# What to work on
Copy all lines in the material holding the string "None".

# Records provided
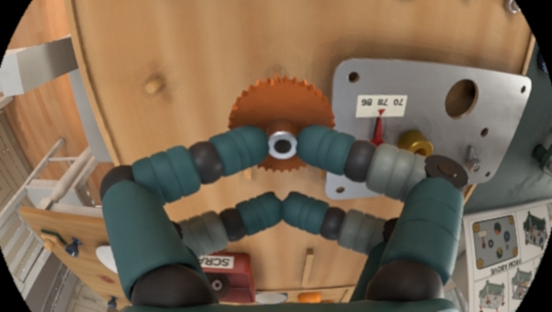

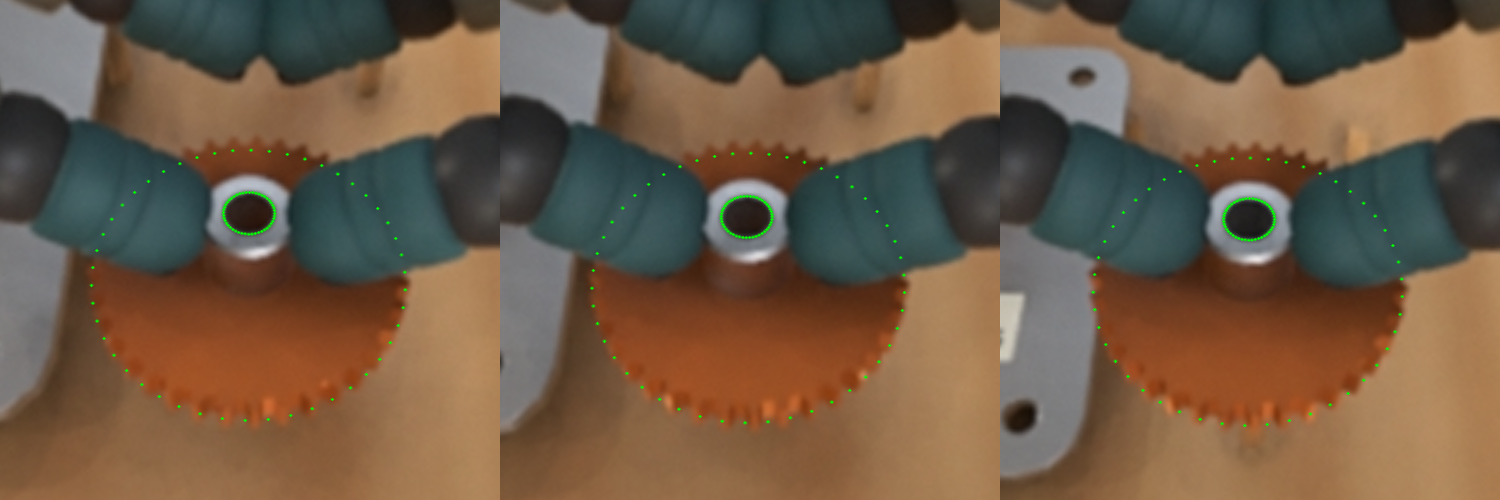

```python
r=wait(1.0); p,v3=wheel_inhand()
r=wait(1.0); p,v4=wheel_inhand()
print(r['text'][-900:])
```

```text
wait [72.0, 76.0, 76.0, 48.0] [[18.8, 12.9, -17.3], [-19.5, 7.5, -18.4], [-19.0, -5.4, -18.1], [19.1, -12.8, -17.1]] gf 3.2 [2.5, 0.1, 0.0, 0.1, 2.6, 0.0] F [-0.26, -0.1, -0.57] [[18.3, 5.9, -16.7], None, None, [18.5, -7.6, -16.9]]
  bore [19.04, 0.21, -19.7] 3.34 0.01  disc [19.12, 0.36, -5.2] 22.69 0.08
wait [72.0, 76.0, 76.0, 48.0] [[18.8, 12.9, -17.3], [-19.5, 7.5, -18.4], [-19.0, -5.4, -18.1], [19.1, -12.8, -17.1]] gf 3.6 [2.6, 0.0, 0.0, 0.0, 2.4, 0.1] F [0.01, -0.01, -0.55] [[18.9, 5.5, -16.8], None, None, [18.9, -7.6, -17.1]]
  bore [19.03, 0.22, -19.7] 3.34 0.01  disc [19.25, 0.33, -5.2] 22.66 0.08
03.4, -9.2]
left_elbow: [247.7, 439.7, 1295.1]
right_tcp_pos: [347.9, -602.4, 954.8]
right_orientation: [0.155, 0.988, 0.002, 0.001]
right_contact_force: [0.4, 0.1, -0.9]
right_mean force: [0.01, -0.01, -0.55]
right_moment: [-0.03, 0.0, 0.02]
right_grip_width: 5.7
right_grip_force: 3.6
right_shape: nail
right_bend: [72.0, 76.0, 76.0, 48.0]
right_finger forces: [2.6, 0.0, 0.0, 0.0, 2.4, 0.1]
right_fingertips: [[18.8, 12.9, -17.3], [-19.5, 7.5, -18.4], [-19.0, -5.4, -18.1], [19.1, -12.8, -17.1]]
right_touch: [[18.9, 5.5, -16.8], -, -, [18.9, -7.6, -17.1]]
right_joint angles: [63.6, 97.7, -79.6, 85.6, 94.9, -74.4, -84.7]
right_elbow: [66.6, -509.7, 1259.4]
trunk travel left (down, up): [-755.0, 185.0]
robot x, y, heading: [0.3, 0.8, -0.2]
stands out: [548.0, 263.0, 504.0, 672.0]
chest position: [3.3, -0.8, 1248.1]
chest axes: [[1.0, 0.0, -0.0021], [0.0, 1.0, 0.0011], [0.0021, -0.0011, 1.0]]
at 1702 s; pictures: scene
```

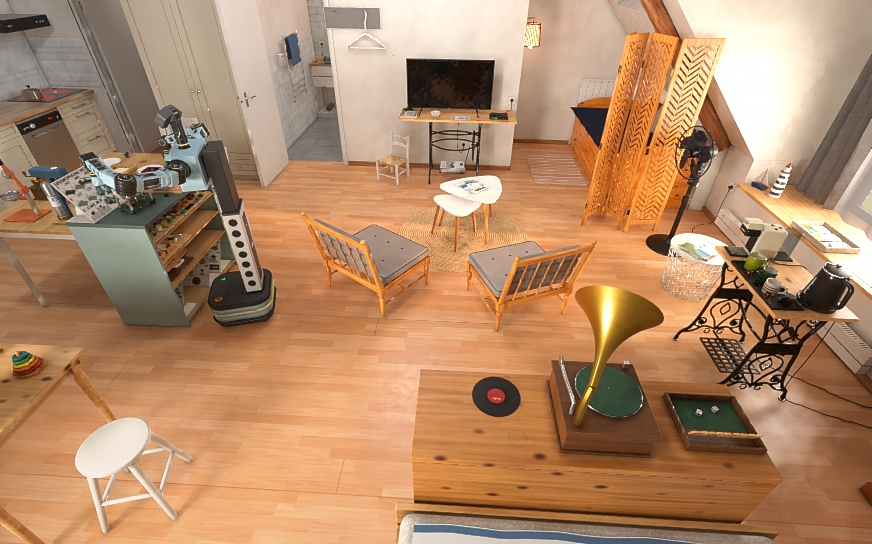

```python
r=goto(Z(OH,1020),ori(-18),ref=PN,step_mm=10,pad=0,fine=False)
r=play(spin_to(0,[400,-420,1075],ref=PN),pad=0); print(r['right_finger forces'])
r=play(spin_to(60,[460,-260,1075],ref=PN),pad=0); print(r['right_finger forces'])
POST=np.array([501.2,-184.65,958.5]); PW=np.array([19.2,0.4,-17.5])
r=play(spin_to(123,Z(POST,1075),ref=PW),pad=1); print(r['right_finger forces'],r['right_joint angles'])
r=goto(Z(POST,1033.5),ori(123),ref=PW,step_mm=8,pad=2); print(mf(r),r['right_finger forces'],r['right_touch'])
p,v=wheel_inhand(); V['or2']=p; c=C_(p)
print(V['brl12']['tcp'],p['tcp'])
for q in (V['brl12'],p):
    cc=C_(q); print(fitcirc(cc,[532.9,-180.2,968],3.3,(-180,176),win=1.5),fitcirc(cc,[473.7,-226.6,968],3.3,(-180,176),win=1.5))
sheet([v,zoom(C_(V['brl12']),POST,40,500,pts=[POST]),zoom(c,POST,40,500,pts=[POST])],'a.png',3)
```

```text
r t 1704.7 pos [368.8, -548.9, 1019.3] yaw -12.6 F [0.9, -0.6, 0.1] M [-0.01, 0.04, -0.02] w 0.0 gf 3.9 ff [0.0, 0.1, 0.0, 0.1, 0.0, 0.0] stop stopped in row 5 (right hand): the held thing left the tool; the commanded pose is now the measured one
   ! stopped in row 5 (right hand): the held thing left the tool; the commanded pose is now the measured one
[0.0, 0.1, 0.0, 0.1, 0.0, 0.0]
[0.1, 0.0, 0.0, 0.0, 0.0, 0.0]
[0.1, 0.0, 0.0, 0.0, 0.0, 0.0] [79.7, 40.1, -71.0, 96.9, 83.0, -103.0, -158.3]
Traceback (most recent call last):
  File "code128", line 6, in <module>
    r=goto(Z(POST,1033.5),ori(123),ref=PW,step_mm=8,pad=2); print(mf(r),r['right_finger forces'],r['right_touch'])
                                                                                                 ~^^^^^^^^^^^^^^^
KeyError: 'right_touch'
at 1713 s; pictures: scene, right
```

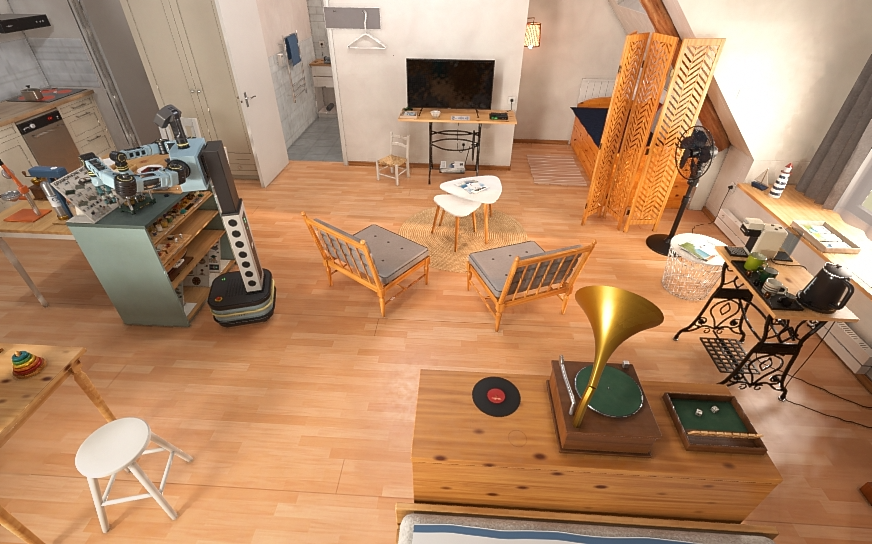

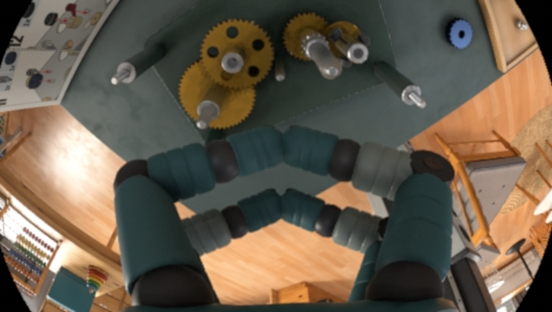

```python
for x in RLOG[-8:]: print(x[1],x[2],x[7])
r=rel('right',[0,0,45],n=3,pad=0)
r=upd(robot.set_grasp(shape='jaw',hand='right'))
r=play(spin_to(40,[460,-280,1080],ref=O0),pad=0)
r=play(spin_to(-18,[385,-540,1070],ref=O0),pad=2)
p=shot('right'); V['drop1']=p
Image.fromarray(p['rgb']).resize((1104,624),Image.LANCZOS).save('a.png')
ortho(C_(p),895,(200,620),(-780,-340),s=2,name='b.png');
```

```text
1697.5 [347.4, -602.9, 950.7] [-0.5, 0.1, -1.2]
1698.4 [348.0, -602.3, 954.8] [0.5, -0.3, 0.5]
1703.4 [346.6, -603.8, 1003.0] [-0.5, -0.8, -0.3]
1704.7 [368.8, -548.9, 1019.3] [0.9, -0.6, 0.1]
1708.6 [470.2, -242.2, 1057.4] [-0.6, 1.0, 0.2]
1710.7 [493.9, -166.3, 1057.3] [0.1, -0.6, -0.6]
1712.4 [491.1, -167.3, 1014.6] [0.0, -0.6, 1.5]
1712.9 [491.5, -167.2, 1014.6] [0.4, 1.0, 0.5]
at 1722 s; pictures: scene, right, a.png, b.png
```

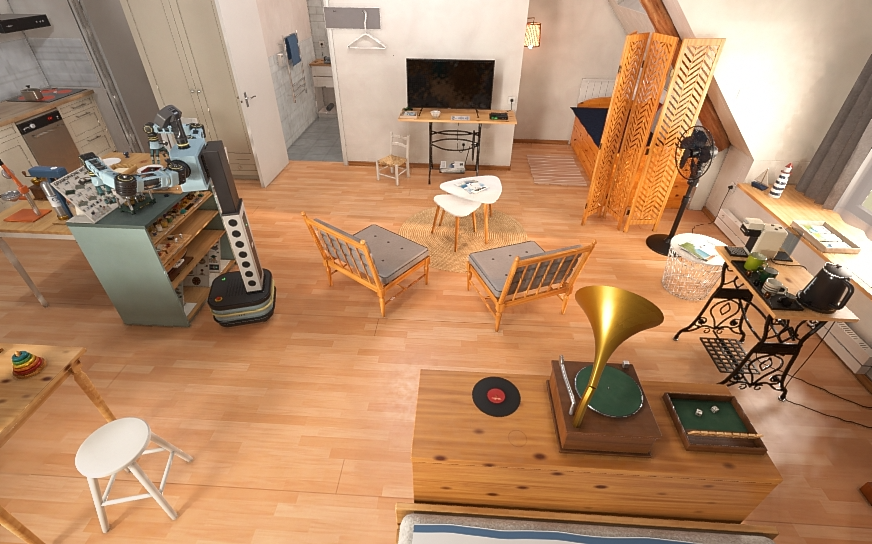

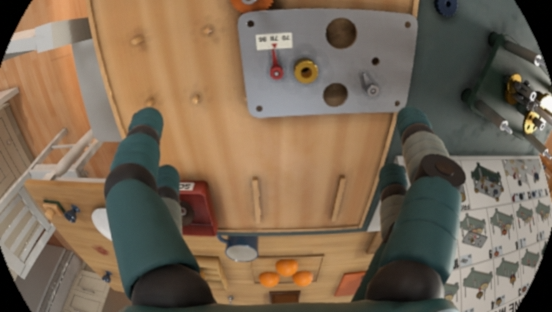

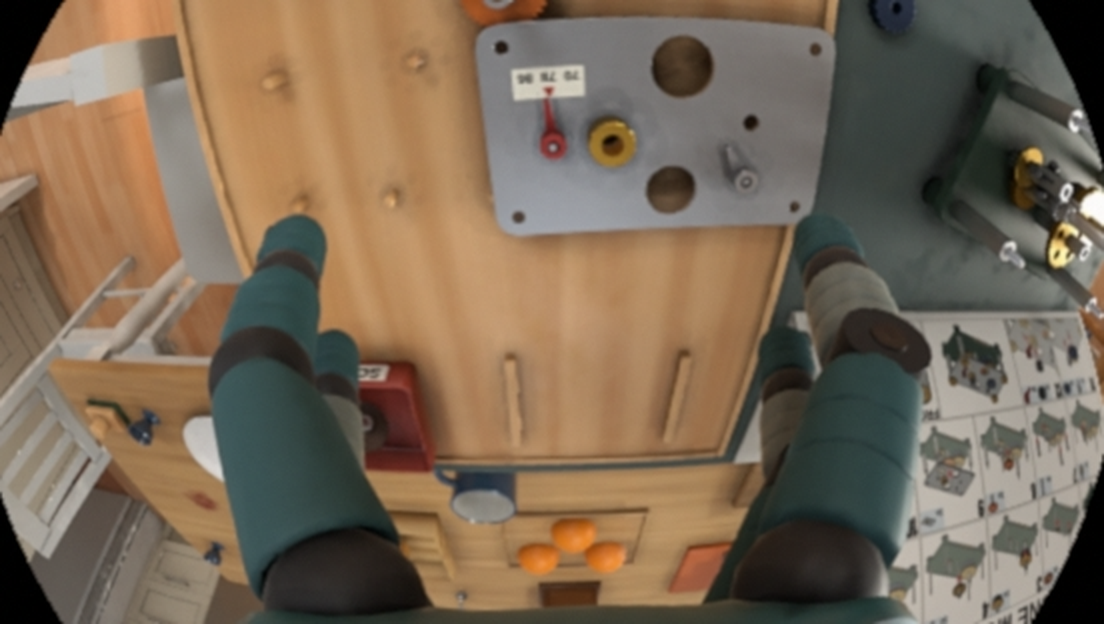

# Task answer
wait [72.0, 76.0, 76.0, 48.0] [[18.8, 12.9, -17.3], [-19.5, 7.5, -18.4], [-19.0, -5.4, -18.1], [19.1, -12.8, -17.1]] gf 3.2 [2.5, 0.1, 0.0, 0.1, 2.6, 0.0] F [-0.26, -0.1, -0.57] [[18.3, 5.9, -16.7], None, None, [18.5, -7.6, -16.9]]
wait [72.0, 76.0, 76.0, 48.0] [[18.8, 12.9, -17.3], [-19.5, 7.5, -18.4], [-19.0, -5.4, -18.1], [19.1, -12.8, -17.1]] gf 3.6 [2.6, 0.0, 0.0, 0.0, 2.4, 0.1] F [0.01, -0.01, -0.55] [[18.9, 5.5, -16.8], None, None, [18.9, -7.6, -17.1]]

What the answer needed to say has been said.